There is a vast and ancient strip of ocean that is getting colder


In the depths of the Pacific Ocean, where the water runs cold and cool, temperatures continue to drop – and it's all because of a significant cooling off period that began in the 16th century.

Although the surface temperatures of the ocean are increasing, it seems that the message did not reach the waters at the bottom of the Pacific. They are behind some centuries behind the rest of the world when it comes to temperature patterns, according to new research.

"The weather varies on all time scales," said Earth scientist and planetary scientist Peter Huybers of the Harvard School of Engineering and Applied Sciences John A. Paulson.

"Some regional patterns of warming and cooling, such as the Little Ice Age and the Medieval Warm Period, are well known.

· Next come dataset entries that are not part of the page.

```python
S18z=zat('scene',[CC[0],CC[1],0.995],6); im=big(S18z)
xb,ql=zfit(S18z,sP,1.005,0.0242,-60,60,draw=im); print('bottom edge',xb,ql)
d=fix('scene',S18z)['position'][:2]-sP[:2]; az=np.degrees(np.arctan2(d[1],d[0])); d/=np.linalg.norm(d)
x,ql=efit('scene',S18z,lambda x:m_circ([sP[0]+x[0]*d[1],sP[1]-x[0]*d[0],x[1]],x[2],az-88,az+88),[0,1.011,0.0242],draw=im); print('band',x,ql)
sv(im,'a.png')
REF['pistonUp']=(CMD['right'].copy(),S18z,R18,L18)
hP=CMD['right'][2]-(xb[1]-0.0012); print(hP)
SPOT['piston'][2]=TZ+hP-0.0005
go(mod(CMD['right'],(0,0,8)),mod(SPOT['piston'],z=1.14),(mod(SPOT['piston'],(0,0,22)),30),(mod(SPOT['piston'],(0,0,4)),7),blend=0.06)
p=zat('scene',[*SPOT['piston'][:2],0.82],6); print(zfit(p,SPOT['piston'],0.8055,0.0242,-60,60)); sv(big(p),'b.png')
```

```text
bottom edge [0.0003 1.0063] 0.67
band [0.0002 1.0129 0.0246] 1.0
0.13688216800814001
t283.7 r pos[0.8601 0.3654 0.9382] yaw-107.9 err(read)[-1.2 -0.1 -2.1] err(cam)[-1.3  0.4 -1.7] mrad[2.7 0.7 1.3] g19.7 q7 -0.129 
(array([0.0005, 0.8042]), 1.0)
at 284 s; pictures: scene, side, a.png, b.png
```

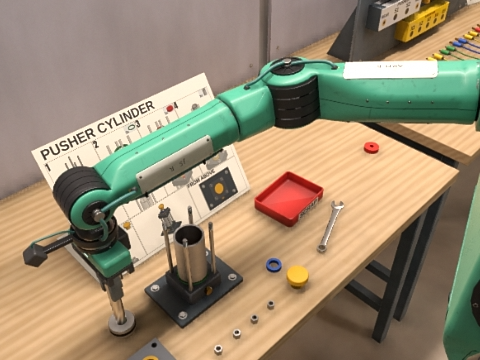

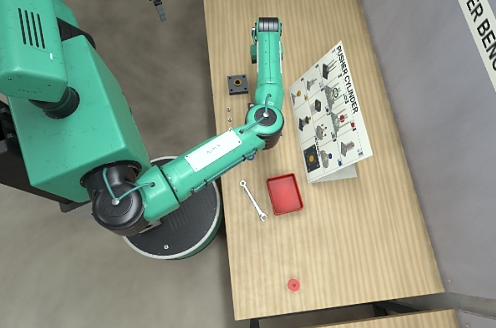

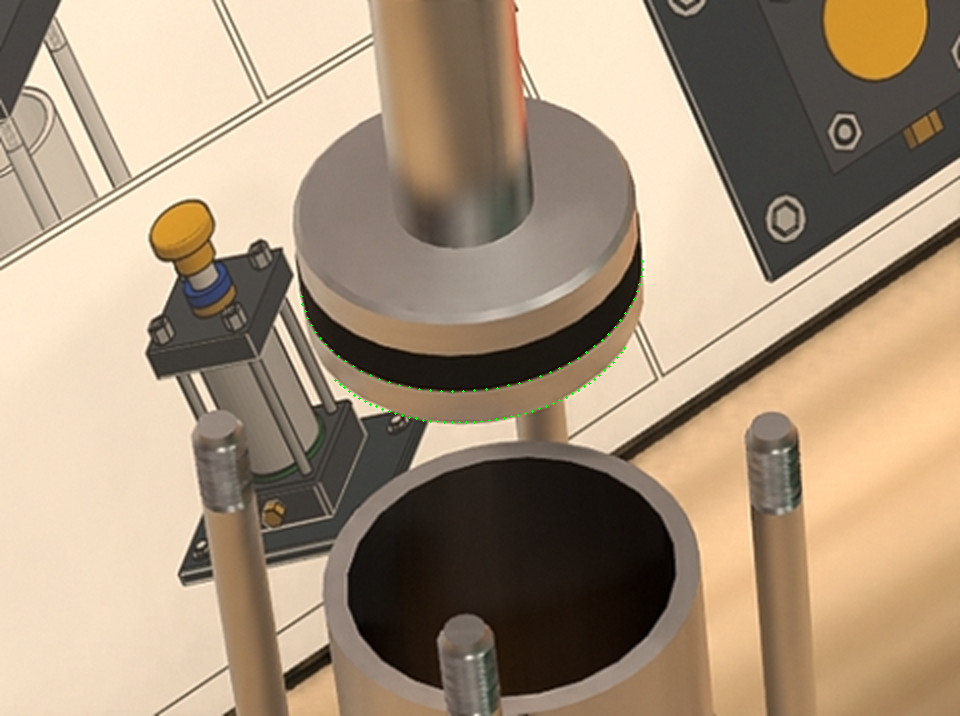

Our goal was to develop a model of how the interior properties of the ocean respond to changes in surface climate."

The Little Ice Age, as it is known, is a period of several centuries of cooling that took place between 1550 and 1850 AD, after the Medieval Warm Period.

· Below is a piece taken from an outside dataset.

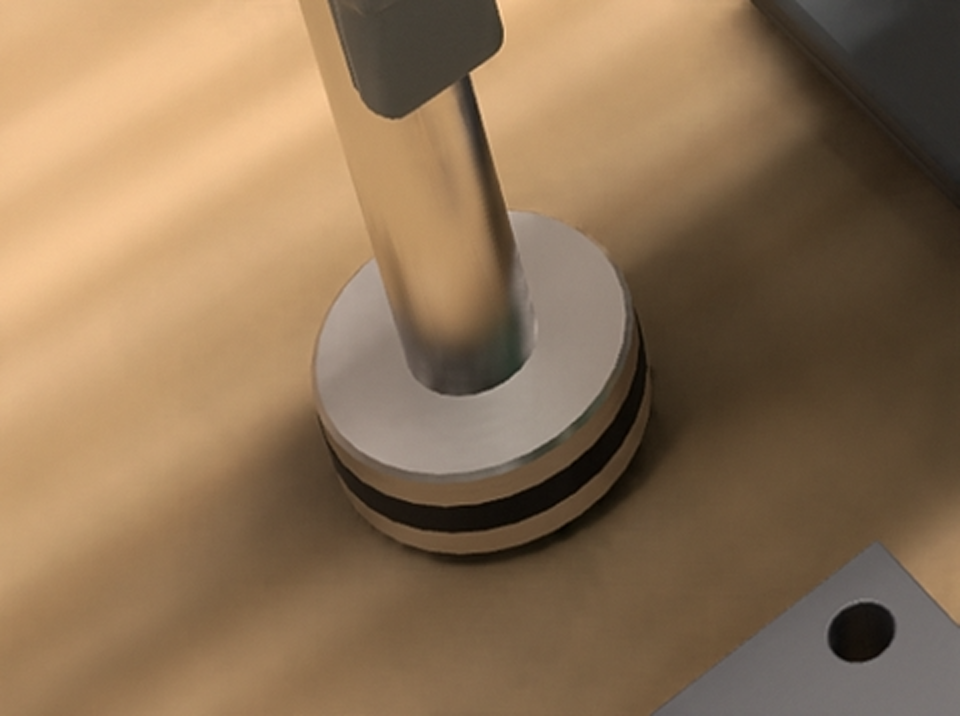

However, despite the name, it was not really an ice age, as it seems to have occurred regionally, rather than globally – though exactly what caused this is still unknown.

But the regions affected were large and numerous and obviously included the ocean.

And the circulation of the Pacific Ocean takes a long time. Once the water descends, it is isolated from the atmosphere (and its temperature) for an estimated 8 to 14 centuries.

This means that those waters that were on the surface during the Little Ice Age may still be cooling down as they descend, following behind the warmer waters of the Medieval Warm Period.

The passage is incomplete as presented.